The question of how to actually report and/or record en error is also important. The usual approach with dumping a stack trace spanning multiple lines does not play well neither with log files nor with the client's protocols.
The following reasons make it preferable to include the entire error text into a single line of text:
1. Cages keep their logs in line-structured files, dumping a multi-line stack trace would affect the readability of the log, even more so if there are multiple threads writing to the log simultaneously.
2. The (synchronous) protocols which Pythomnic interfaces support do contain a place where to put the error text on return, but assert no semantics on the contents or the way it will be displayed.
3. It is not known beforehand in which way the client will be reporting the error itself, either to the user directly (in a message box perhaps) or to a log file of its own.
For reporting errors, Pythomnic therefore uses the exc_string function
from exc_string import *
try:
    foo()
except:
    pmnc_log("failed: %s" % exc_string(), priority = 1)
which returns a single long string containing a readable error text along with the unfolded stack trace, for example:
SMTPRecipientsRefused("{'-': (550, '<->: User unknown in local recipient table')}") ...

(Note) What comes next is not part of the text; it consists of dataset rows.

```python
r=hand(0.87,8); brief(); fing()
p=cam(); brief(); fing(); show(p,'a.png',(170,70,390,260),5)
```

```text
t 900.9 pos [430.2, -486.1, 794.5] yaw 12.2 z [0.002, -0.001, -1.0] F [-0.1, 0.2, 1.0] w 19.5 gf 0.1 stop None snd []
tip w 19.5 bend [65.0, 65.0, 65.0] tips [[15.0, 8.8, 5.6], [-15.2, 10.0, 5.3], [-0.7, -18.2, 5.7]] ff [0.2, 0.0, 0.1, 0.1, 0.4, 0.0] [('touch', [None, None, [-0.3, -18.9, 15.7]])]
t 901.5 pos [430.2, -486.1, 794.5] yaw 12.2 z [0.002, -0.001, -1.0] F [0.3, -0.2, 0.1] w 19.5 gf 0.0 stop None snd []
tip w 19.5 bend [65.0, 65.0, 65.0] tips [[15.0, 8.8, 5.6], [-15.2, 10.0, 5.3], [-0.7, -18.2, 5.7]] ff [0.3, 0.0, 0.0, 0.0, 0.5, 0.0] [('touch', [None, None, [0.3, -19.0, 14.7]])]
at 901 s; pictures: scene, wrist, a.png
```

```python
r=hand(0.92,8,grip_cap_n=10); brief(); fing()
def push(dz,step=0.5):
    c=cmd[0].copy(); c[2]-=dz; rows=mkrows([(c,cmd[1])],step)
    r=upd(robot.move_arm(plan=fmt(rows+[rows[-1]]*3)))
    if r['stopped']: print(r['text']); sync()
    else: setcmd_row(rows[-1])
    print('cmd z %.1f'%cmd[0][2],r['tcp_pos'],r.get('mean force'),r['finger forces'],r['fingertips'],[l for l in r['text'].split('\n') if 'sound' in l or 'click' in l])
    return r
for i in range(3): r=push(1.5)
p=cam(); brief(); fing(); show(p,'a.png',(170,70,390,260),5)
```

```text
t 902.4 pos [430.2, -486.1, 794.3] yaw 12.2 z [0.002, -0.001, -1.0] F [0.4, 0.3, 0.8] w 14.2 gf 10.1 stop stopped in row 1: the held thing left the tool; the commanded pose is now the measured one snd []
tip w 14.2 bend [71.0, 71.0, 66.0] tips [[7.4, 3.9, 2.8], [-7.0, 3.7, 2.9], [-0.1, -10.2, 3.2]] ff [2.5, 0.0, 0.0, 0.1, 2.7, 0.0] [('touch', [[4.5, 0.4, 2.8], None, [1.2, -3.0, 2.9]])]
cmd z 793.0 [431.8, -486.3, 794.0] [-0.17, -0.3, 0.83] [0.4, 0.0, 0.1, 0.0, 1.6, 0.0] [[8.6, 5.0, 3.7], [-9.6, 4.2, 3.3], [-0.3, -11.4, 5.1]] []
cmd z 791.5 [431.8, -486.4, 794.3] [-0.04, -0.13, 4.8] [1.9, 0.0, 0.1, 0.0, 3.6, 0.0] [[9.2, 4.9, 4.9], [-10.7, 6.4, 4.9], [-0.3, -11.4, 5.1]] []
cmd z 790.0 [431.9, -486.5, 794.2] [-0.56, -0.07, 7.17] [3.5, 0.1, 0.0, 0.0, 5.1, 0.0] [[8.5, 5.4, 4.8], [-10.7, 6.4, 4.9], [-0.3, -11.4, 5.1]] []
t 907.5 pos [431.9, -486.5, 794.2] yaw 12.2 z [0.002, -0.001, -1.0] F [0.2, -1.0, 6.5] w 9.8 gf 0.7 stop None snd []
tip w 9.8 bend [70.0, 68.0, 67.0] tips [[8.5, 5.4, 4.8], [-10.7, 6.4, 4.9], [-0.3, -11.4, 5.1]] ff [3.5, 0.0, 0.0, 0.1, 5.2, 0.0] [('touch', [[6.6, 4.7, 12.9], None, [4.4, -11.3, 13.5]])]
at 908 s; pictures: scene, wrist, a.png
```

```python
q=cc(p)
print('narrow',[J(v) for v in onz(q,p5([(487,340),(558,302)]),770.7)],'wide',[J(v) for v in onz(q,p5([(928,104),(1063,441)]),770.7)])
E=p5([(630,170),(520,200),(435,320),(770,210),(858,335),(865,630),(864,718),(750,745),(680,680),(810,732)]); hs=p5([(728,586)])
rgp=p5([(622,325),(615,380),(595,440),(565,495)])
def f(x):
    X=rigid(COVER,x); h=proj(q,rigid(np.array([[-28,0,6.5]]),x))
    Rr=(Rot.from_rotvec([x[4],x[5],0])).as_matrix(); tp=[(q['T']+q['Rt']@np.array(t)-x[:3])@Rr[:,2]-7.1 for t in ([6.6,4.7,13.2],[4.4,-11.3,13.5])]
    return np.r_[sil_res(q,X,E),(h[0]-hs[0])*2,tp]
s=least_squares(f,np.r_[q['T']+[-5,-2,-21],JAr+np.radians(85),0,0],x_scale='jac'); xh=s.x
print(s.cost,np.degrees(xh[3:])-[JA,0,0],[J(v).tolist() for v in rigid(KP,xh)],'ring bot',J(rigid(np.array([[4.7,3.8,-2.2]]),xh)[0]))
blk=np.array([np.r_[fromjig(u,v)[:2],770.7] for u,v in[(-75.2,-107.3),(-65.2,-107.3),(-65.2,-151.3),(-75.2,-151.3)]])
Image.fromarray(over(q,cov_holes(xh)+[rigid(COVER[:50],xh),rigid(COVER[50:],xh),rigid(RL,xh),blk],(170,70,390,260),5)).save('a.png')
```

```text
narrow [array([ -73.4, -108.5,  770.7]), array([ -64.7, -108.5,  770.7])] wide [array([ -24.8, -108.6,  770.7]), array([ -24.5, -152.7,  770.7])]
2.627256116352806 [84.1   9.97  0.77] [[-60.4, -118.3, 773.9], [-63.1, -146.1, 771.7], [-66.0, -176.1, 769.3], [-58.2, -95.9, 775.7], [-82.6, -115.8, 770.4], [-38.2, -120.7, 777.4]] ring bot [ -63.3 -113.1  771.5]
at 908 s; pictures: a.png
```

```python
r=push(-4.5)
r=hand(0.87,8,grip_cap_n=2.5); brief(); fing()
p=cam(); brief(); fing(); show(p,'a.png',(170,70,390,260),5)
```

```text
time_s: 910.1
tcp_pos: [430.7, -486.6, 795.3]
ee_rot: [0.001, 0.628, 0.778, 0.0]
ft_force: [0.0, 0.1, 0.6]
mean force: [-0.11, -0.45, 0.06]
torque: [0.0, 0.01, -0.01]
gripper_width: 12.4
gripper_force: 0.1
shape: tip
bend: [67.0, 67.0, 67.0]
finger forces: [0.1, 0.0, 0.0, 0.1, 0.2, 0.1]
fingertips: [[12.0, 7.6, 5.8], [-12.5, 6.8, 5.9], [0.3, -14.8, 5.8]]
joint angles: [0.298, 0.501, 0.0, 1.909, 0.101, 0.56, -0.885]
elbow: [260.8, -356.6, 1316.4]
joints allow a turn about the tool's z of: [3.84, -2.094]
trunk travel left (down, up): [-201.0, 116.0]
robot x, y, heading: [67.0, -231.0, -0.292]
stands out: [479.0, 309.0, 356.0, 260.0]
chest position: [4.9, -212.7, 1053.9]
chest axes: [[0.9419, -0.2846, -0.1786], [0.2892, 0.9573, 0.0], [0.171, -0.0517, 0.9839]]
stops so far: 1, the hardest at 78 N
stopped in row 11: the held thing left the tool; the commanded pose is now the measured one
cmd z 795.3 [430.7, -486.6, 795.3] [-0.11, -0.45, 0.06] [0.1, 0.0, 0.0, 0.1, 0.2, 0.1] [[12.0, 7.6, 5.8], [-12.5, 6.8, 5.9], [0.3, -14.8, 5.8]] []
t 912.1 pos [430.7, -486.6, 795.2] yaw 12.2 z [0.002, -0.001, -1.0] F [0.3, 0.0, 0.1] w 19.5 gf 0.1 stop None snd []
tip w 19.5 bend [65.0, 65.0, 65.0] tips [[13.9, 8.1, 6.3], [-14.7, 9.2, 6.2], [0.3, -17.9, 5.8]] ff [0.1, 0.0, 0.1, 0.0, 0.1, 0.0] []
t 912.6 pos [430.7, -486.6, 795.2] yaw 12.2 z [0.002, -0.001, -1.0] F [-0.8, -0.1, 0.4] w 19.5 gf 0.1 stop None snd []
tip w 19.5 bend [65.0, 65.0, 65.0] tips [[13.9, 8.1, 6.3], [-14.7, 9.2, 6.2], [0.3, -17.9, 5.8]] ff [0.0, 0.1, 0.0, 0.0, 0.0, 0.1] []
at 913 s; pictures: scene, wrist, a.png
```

... in sendmail() (smtplib.py:695) <- execute() (smtp_connection.py:187) <- ...
... takes_invocation_proxy() (typecheck.py:365) <- dbc_wrapper() (ipdbc.py:283) ...
... <- execute() (connection_pool.py:566) <- dbc_wrapper() (ipdbc.py:283) <- ...
... execute() (threaded_connection_pool.py:187) <- interlock_shared_invocation_proxy() ...
... (interlockable.py:117) <- __call__() (thread_pool.py:94)
The synchronous Pythomnic interfaces - SOAP, XML-RPC and HTTP all use exc_string to compose and report the uncaught exception to the client.